Нельзя возвращаться туда, где было хорошо, но возвращаться туда, где было плохо – тоже нельзя. Куда же нам деваться?»
Максим, как будто онемев, продолжал сидеть и смотреть на Катю.
– Ну-ка, быстро! – скомандовала она.
– Знаешь, – сказал Максим, – я тебя люблю.
– Мы в вас все были влюблены. Вы были самой молодой учительницей в школе, – сказал Александр.
– Неправда, Саша, – возразила Ирина Владимировна. – Ты любил эту девочку… Как же ее… Катя… Катя…
– Форапонова, – подсказал Александр.
– Точно, Форапонова! Где она, кто? Не знаешь?
– Знаю. Я звонил ей недавно. Нашел по телефонному справочнику. Почему-то захотелось позвонить. Я долго не решался. Потом все-таки набрал номер… За десять лет не встречались ни разу. Представляете, а еще говорят: Ростов – деревня.
– Ну и что она?
– Она сказала, что я не вовремя. Попросила перезвонить через полчаса. Ирина Владимировна, я не звонил ей десять лет, и оказалось, что надо было подождать еще полчаса.
– Ты перезвонил?
– Нет.
– Почему?
– Как вам сказать… Нет ничего хуже, чем обнаружить, как постарела твоя первая любовь. Мать и отец могут постареть, могут постареть друзья, которых давно не видел, сантехник дядя Женя из дома родителей может постареть – кто угодно. Но первая любовь должна остаться первой любовью: без морщин, без богатого жизненного опыта на лице, без детей от первого брака, от второго брака, без второго подбородка, без третьего подбородка…

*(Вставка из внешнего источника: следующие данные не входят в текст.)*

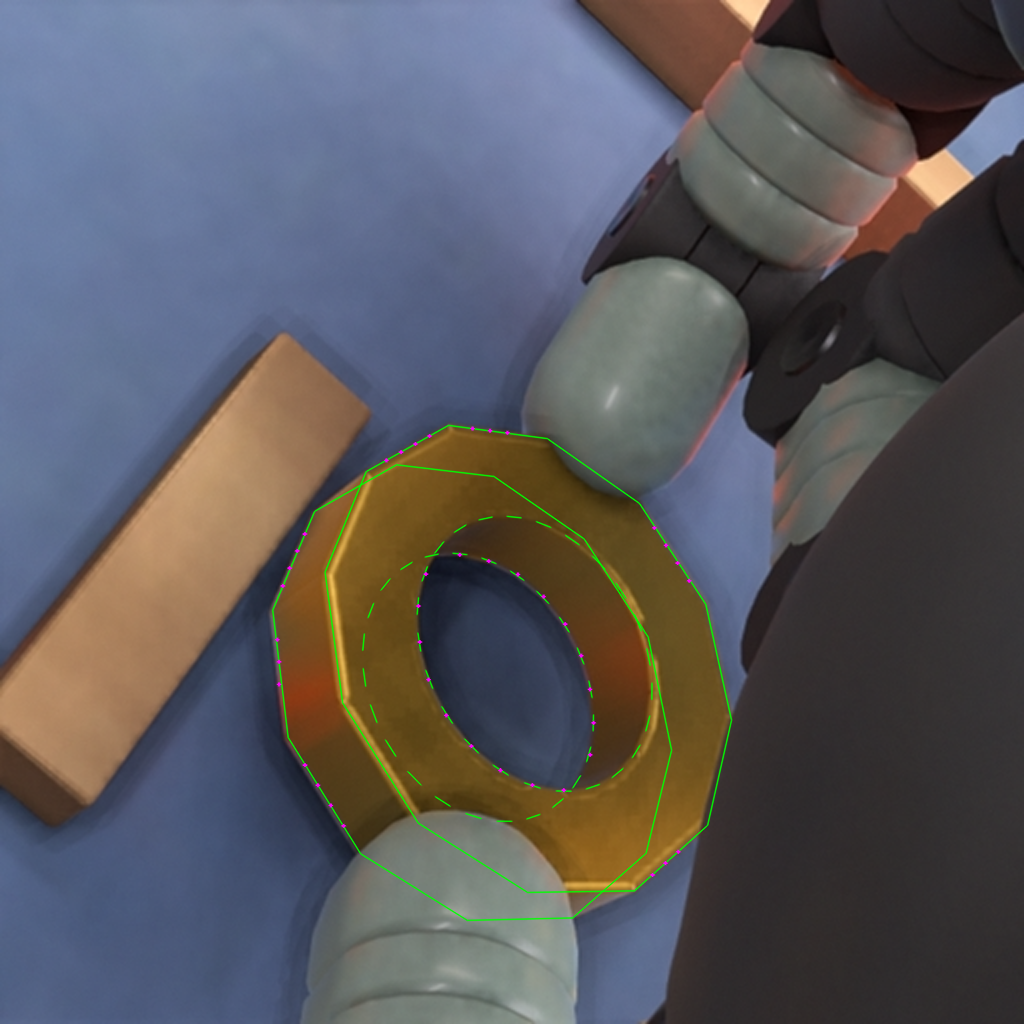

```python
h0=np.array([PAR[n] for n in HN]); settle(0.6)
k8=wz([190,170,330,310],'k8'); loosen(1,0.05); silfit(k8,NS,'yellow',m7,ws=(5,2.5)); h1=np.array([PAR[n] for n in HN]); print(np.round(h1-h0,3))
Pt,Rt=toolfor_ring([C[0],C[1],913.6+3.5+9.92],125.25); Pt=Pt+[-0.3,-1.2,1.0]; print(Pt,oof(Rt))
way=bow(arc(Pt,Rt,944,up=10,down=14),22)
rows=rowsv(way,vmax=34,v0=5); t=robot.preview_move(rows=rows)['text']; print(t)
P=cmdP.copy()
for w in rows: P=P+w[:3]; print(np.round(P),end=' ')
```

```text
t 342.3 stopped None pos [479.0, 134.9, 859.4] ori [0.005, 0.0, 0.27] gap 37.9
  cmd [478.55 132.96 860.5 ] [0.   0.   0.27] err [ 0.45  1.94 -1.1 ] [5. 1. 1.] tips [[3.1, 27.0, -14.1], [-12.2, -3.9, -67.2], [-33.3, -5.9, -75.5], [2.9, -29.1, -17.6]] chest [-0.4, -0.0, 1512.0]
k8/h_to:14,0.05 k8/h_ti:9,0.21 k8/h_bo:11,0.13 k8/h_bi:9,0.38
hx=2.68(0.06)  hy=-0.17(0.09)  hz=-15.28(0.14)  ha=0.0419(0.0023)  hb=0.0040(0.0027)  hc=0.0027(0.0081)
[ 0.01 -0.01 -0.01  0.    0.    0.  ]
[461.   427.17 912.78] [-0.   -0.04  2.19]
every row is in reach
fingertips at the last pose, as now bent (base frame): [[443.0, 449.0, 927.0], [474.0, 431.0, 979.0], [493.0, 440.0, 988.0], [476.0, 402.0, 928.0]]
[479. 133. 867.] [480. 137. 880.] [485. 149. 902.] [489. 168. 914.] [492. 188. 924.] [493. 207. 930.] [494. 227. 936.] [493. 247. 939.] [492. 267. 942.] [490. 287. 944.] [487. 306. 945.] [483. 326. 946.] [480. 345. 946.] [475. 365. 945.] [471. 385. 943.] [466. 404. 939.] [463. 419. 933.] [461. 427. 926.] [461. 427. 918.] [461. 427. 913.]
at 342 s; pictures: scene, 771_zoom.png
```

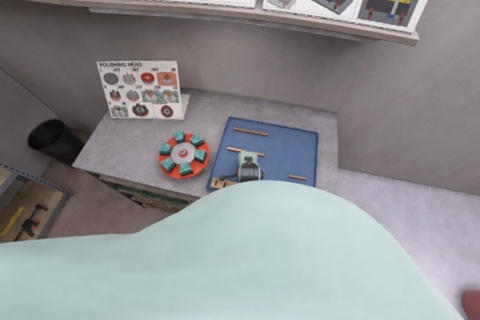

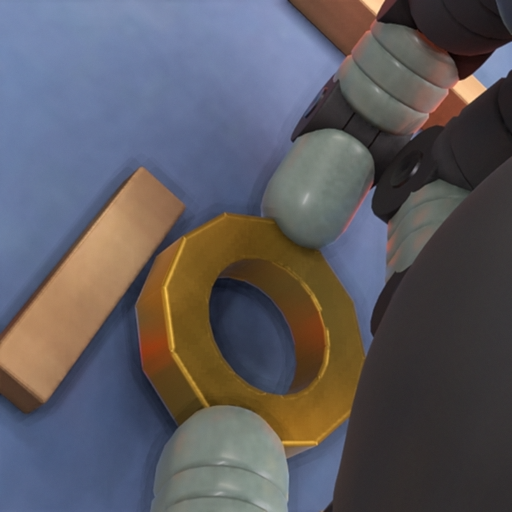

– Сашенька, остановись, да ей всего-то сколько? О какой старости ты говоришь? О каком третьем подбородке? Что ж это ее, по-твоему, так перекочевряжило? А что тогда ты обо мне скажешь?
– Ирина Владимировна, вы – другое дело.
Миша сидел за столом и протирал скатертью очки. Вокруг него суетилась Белла Абрамовна:
– Есть уха, форшмак и фаршированная риба.
– У нас сегодня рыбный день?
– С кем ты пил? – Белла Абрамовна, вздохнув, села за стол рядом с сыном. – Из-за тебя я уже не могу вести никакой деятельности, кроме нервной.
– С Олегом. Он разводится с Катей.
Белла Абрамовна всплеснула руками:
– Я тебя умоляю! Что случилось?
– Она ему изменила.
– Так что теперь – разводиться? Ешь, а то остынет.
– Она ему изменила с сантехником.
– Вот, пожалуйста. Я всегда говорила, с этими сантехниками одни неприятности: то их не дождешься, то с ними не расплатишься.